Я сдаюсь. Эмили с подругами наверху, но они друг с другом не разговаривают. Бен внизу разговаривает с друзьями, которых тут нет, они за несколько миль отсюда, в другом районе. Дети правы: я из прошлого. А они тогда из какого-то “Безумного Макса”[31], постапокалиптического будущего, в котором человечество отказалось от всякой вежливости и реального общения, принятых в прошлые столетия. Меня это пугает не на шутку, но попытаться избавить их от цифровой зависимости – дохлый номер. Все равно что выключить ветер или дождь. Если рай действительно существует и мои дети когда-нибудь попадут в него, первым делом спросят святого Петра: “Какой тут пароль от вай-фая?”
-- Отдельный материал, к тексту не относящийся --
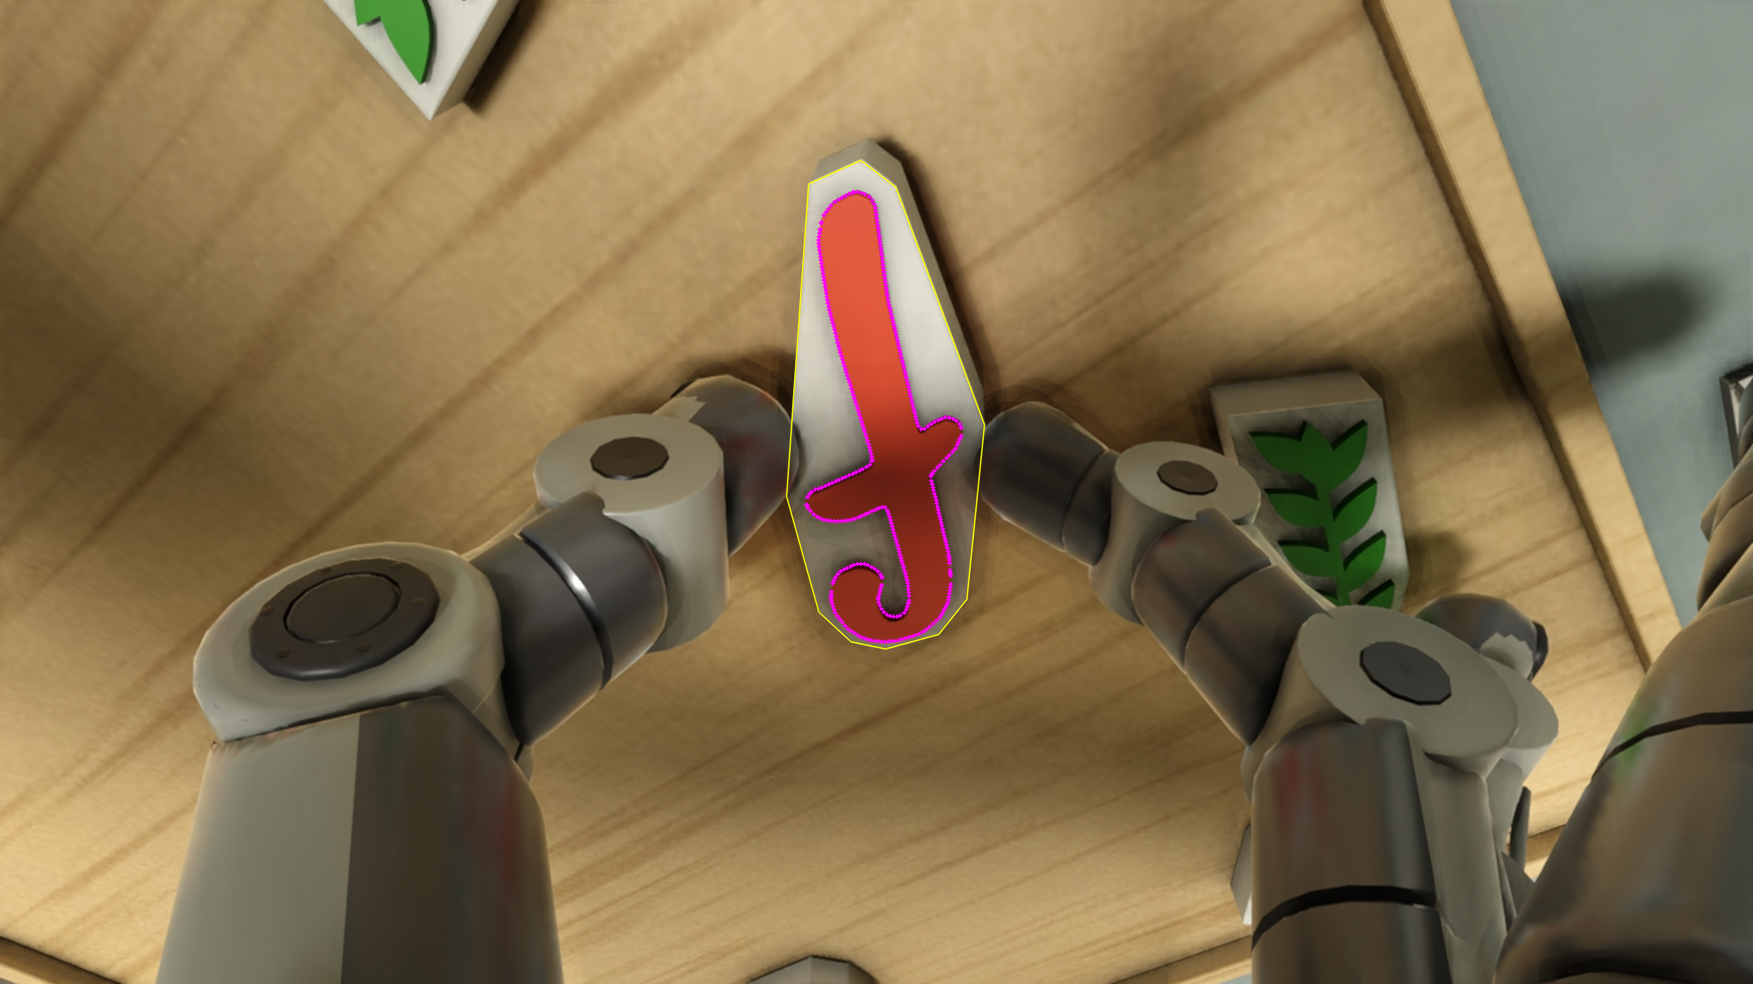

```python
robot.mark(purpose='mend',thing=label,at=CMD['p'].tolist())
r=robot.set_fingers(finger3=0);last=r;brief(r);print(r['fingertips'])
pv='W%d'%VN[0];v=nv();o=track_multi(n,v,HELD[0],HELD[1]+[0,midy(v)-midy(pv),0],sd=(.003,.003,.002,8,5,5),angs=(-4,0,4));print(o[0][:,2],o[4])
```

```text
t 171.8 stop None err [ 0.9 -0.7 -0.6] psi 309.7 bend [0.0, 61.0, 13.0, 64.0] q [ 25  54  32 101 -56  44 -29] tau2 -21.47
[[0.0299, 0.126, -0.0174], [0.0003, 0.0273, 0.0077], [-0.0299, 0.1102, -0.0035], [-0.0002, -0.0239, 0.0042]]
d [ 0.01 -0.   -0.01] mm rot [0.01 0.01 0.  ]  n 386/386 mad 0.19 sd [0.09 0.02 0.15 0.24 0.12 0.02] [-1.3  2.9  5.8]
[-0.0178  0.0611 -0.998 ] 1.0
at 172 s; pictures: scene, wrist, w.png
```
Наконец голод приводит Бена за стол, и он ест с таким аппетитом, что душа радуется. Мне нравится смотреть, как мой сын поглощает любимое блюдо, – наверное, это какой-то атавизм. Прожевав спагетти, которые он, кое-как подцепив, отправляет в рот, вместо того чтобы сперва аккуратно намотать макароны на вилку (битву за хорошие манеры я давным-давно проиграла), Бен объясняет мне, что наверху Эмили с подругами просматривают ленты фейсбука и инстаграма и делятся понравившимися фотками и видеороликами. Говорить при этом совершенно не обязательно. То есть они показывают друг другу то, что сказал, написал или снял кто-то другой, вместо того чтобы порождать собственные оригинальные мысли и истории. Я невольно вспоминаю, как мы с Джули создавали в нашей комнате целые вселенные с помощью “Лего” и одной-единственной куклы Синди.